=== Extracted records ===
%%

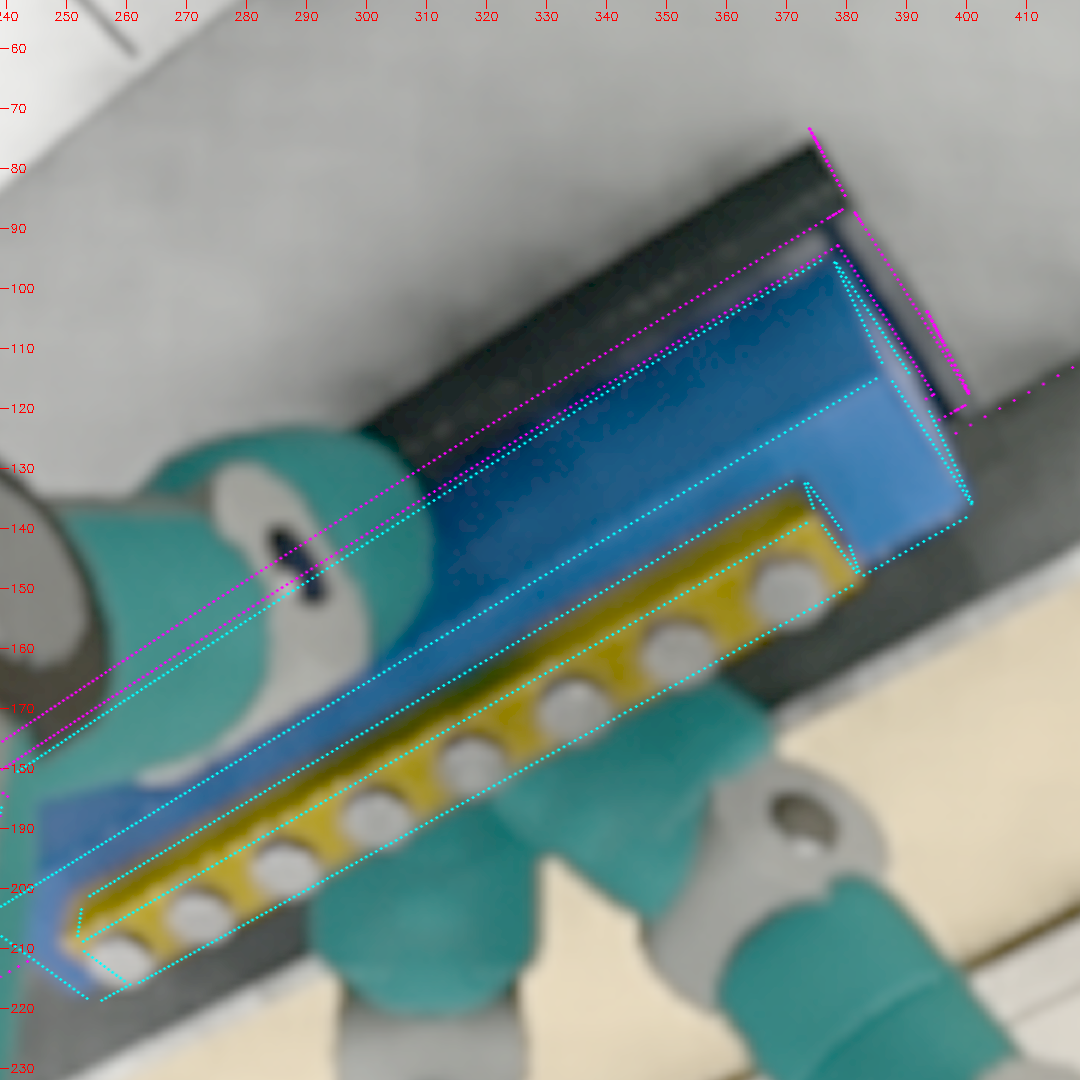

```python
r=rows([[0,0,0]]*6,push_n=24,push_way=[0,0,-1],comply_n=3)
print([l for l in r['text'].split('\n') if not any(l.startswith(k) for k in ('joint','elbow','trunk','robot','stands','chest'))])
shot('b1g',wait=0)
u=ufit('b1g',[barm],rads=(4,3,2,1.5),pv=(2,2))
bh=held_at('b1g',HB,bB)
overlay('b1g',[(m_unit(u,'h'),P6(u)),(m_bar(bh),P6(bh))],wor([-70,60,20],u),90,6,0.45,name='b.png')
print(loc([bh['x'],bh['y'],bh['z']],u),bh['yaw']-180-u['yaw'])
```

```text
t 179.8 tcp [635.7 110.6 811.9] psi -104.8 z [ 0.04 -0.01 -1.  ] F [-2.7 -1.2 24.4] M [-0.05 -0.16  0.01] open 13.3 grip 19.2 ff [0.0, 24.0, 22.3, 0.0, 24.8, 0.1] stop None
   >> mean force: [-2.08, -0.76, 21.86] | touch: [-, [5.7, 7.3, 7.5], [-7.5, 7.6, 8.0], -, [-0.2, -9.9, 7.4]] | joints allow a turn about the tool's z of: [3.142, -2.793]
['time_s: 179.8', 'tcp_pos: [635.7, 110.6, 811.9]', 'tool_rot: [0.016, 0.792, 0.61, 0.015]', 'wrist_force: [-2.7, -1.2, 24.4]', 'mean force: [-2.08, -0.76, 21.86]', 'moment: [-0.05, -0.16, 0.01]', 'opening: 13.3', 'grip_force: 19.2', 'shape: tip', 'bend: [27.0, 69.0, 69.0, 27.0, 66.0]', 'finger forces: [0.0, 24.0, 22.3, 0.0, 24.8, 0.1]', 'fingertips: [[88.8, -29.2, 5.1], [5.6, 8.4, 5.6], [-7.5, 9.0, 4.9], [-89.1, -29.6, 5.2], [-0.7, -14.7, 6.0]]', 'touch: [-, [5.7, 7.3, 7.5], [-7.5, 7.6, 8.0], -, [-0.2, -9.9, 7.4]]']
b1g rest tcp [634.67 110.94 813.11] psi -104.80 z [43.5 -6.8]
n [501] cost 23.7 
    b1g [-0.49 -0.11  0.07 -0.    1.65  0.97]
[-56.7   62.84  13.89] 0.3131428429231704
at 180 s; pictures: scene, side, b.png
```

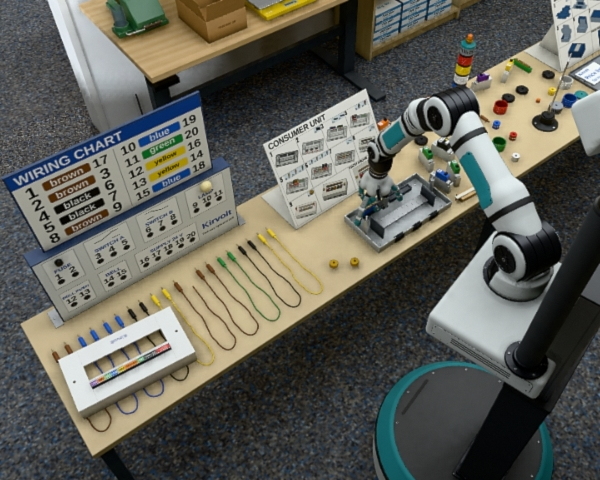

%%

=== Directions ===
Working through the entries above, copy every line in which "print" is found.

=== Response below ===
print([l for l in r['text'].split('\n') if not any(l.startswith(k) for k in ('joint','elbow','trunk','robot','stands','chest'))])
print(loc([bh['x'],bh['y'],bh['z']],u),bh['yaw']-180-u['yaw'])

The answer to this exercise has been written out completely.